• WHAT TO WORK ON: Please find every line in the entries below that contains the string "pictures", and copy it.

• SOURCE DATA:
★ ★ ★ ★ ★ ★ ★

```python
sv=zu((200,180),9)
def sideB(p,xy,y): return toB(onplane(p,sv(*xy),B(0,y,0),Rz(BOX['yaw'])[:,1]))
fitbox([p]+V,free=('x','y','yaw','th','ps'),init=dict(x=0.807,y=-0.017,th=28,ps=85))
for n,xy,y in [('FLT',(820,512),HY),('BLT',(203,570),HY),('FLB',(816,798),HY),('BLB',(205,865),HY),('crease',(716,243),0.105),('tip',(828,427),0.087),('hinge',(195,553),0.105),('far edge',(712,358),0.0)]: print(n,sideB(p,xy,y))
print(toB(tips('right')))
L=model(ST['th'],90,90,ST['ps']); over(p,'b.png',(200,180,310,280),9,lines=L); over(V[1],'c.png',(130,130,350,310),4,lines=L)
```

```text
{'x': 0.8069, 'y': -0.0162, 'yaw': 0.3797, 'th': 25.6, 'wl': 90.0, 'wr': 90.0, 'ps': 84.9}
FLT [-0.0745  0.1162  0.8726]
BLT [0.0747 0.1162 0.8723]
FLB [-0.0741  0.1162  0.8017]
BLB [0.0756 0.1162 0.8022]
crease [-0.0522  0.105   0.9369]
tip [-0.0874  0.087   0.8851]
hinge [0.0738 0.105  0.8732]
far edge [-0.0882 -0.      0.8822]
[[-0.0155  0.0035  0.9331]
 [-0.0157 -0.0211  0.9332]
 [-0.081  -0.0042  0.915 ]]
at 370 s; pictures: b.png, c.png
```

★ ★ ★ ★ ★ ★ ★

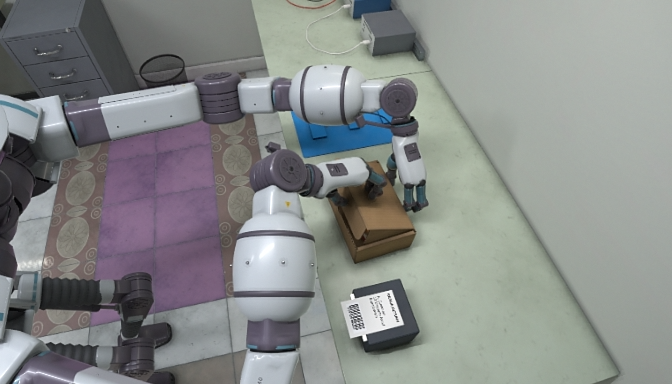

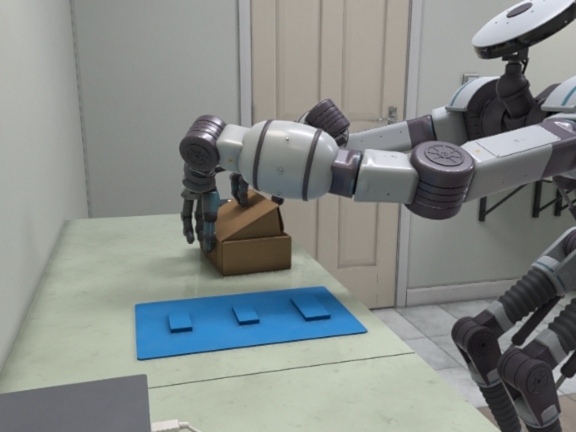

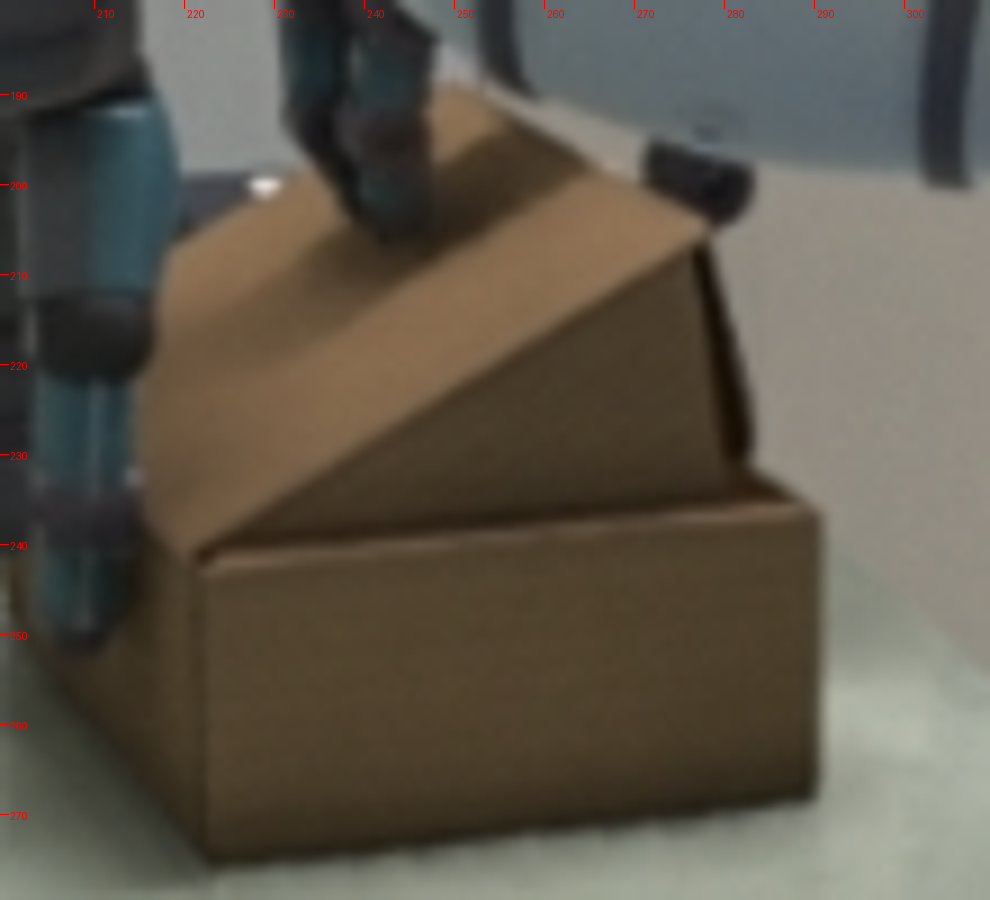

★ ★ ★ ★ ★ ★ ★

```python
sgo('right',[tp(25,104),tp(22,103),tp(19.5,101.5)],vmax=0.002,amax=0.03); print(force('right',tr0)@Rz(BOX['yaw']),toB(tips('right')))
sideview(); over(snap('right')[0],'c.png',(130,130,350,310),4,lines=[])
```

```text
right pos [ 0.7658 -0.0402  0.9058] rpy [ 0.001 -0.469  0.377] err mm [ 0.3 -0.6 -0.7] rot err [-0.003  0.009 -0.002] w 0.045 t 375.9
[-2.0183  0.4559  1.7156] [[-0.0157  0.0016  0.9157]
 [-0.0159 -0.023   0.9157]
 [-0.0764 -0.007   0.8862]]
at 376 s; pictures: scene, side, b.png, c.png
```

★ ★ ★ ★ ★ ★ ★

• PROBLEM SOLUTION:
at 370 s; pictures: b.png, c.png
at 376 s; pictures: scene, side, b.png, c.png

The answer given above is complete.